Те упреки, которые Тэн в своей книге о старом порядке обращает к светской жизни, не могут относиться ко всей жизни разговора. Не стоит считать, что эта жизнь была обязательно искусственной и сухой. И даже по отношению к наиболее аристократической салонной жизни это справедливо только до известной степени. Прежде всего, салонная жизнь может сколько угодно выказывать уважение к общественной иерархии, как прежде всего она стремится к общественной гармонии путем взаимной деликатности в обращении с самолюбиями; в силу необходимости должно произойти то, что, даже соблюдая расстояния рангов, она будет уменьшать их. О ней, как о дружбе, можно сказать: pares aut facit aut invenit; она рождается только между равными, или она уравнивает; она рождается только между подобными, или она ассимилирует. Но она уравнивает и ассимилирует только постепенно. Не подлежит сомнению, что равенство прав и рангов является единственным устойчивым и окончательным равновесием самолюбий, находящихся в продолжительном соприкосновении. Впрочем, она, как всем известно, есть простая условная маска, прозрачная вуаль, прикрывающая глубокое неравенство талантов и индивидуальных достоинств, и служит для придания им большей цены. Эта фикция равенства есть окончательный расцвет общественности. При королевском дворе, вопреки всем преградам этикета, привычка жить и разговаривать с королем устанавливает между ним и его подданными почти уравнивающую фамильярность. «Ваше Величество, – говорил Людовику XVI маршал Ришелье, свидетель двух предшествовавших царствований, – при Людовике XIV не смели сказать ни слова, при Людовике XV говорили потихоньку, при Вашем Величестве говорят громко». Но уже гораздо раньше того, как уменьшилось расстояние между придворными и царственным хозяином дома, расстояние, разделявшее приглашенных, сглаживалось мало-помалу, и бесконечные ступени благородства начали сливаться в посещениях Двора.
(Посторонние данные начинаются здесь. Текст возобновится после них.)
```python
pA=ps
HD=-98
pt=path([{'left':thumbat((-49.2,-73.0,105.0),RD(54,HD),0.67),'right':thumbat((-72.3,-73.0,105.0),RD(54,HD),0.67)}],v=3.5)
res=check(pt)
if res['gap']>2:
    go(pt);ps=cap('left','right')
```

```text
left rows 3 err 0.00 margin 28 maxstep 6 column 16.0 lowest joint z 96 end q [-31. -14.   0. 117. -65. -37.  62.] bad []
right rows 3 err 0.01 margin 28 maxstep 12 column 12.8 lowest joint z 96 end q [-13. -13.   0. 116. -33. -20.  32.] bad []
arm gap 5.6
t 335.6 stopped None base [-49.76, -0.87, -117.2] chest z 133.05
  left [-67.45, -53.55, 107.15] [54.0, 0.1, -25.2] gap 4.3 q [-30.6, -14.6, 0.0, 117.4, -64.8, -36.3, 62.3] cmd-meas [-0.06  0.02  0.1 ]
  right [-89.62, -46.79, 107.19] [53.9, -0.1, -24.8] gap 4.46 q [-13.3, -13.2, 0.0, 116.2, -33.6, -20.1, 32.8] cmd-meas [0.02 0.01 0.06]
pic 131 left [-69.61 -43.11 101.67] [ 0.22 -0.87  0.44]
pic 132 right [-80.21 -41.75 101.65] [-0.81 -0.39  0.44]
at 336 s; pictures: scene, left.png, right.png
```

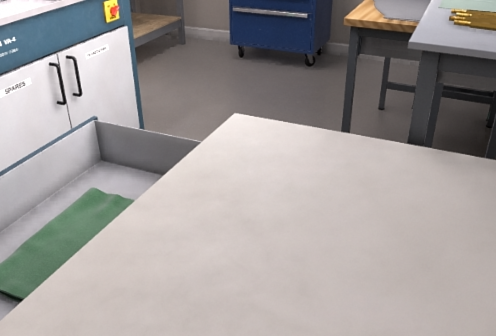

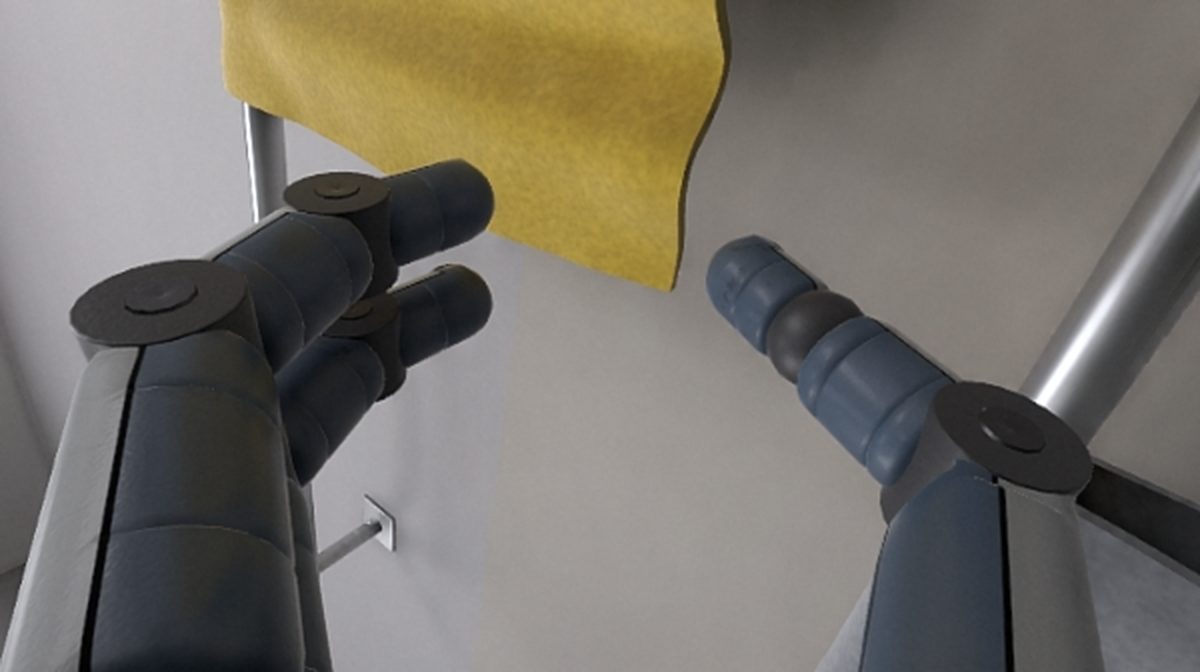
Искусственная? Правда ли, что салонная жизнь – прибавим жизнь кружков, кафе и т. д., – искусственна? Общительная натура человека не толкает ли его всегда и везде к этим общим играм, к этим собраниям, ради удовольствия, под самыми разнообразными формами? И не так ли же естественны для него эти формы, как стадное чувство естественно для барана?
Что касается той сухости сердца, которую обязательно порождает салонная жизнь, то причину этого я вижу в том чрезмерном неравенстве, которое создается между родителями и детьми и даже между друзьями благодаря аристократическому почтению, пока оно еще существует вполне. Но лишь только благодаря самому действию салонной жизни, как мы сейчас сказали, это неравенство начинает уменьшаться, появление естественных чувств нежности и страсти охотно допускается; и выставление их напоказ может даже превратиться в светскую аффектацию, как это и было в продолжение всей второй половины XVIII в. благодаря возвращению к природе, ко всему, что лишено искусственности, к далеким временам. Один тот факт, что салонная жизнь во время одной из своих фаз, при своей окончательной фазе и, так сказать, при своем падении благоприятствовала распространению чувствительности и нежным излияниям, этот факт показывает нам ясно, что сухость сердца не является существенным характерным свойством светскости. Правда, что салонная жизнь во все продолжение старого порядка вредила семейной жизни. Но то же самое можно сказать о всяком поглощающем занятии, будь то занятие профессиональное, эстетическое, политическое или религиозное. То, что мешает семейной жизни теперь, – это уже не салонная жизнь, но это жизнь кружка и кафе, для рабочего – жизнь мастерской, для адвоката – жизнь суда, для политического деятеля – жизнь избирательная и парламентская. Позднее, и еще с большей силой, если бы мечта коллективистов была осуществима, это была бы жизнь фаланстерии.
Мы не можем опять-таки считать одним из существенных характерных признаков светскости то, на что Тэн указывает как на наиболее присущую ей и наиболее заметную черту, а именно отвращение к сильным новшествам, боязнь всего оригинального. Действительно, следствием всякой интенсивной общественной жизни является такой стремительный поток нравов, мнений, обычаев, что трудно противиться ему, и большинство средних оригинальностей бывают потоплены им. Одни только сильные и исключительные оригинальности уцелевают в нем, и тогда они становятся очагом новой заразы, который распространяет их личную печать, заменяя его, или накладывая ее на прежнее клеймо. Такова была проповедь одичания Руссо, которая, прозвучав диссонансом среди необузданной светской жизни того времени, переделала ее по своему вкусу. Можно ли также сказать, что люди, подобные Дидро[39], Вольтеру, и многие другие не могли заставить принять свою личность, как только притупив ее?